Despite the siege and the prisons — and at a time when we had no government — no one went hungry during the first Intifada thanks to social schemes and organized charity. Now thousands cannot feed their children, while others are getting fat on incredibly high wages — by local standards — working for foreign agencies.

Israel has learned from its failures during the first Intifada. Israel managed to distract us through the Oslo Accords and its annexes. Then it proceeded to change the rules of the game, to demonize our just struggle and denigrate our humane principles. Now we have to prove our good conduct to the world with every passing day. And instead of standing together in the face of this grave injustice, some of us are pleased to prove our compatriots wrong.

Israel’s whole strategy is based on distorting the essence of our struggle, on twisting international laws and norms. Israel wants to turn the occupied territories into disputed territories. Israel wants to portray the legitimate struggle against injustice as acts of terror. Israel wants the blame to fall not on the occupation, but on the victims of occupation. And yet Israel’s ideas are now seeping into our political culture. Some of us are now ashamed to assert our right to defend our dignity and resist. Some of us want us to capitulate instead of understand and change reality.

At the moment when we need a unified strategy and action, when we need to capitalize on Israel’s failure in Lebanon, when it takes a mere visit by a journalist to the occupation walls to see Israel’s inhumanity, the world media is focused on our infighting.

I have said it before, and I will say it yet again. There is no way forward except through a unified national command. We need to agree, even temporarily, on a unified vision. And we need to have a government of national unity — be it from the factions, the technocrats, or the independents. The most important thing is for the government to be united.

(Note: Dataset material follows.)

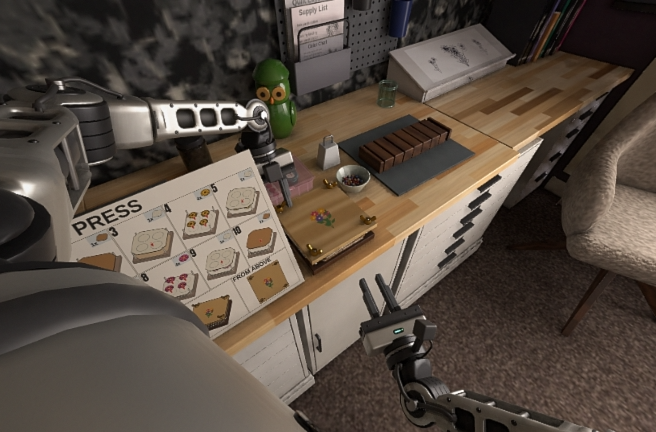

We need a unified mechanism to manage the conflict, defend our rights, break the siege, and protect our people and our name from the harsh judgment of history. We need to remember that the conflict must not be among our factions, but between our people and the forces of occupation, injustice, and repression.

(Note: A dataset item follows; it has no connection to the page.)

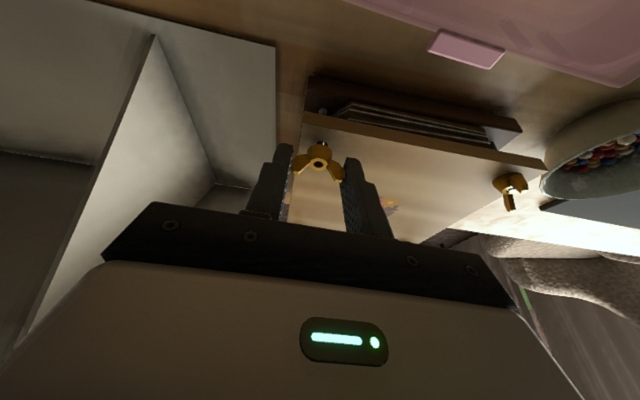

We need to remember that however big the prisons we live in now, in our villages and towns, they are still prisons. And the only way to bring down the walls of those prisons is for us to work together. Those who are besieging us must know that they cannot divide us. We should unite in our vision, even while we disagree in our views. We need to remove from our eyes the speck that makes us unable to see the checkpoints, the daily arrests, the repeated incursions, and the gloating smile on the faces of our torturers and oppressors.

-The writer is a member of the Palestinian Legislative Council and the secretary – general of the Palestinian National Initiative.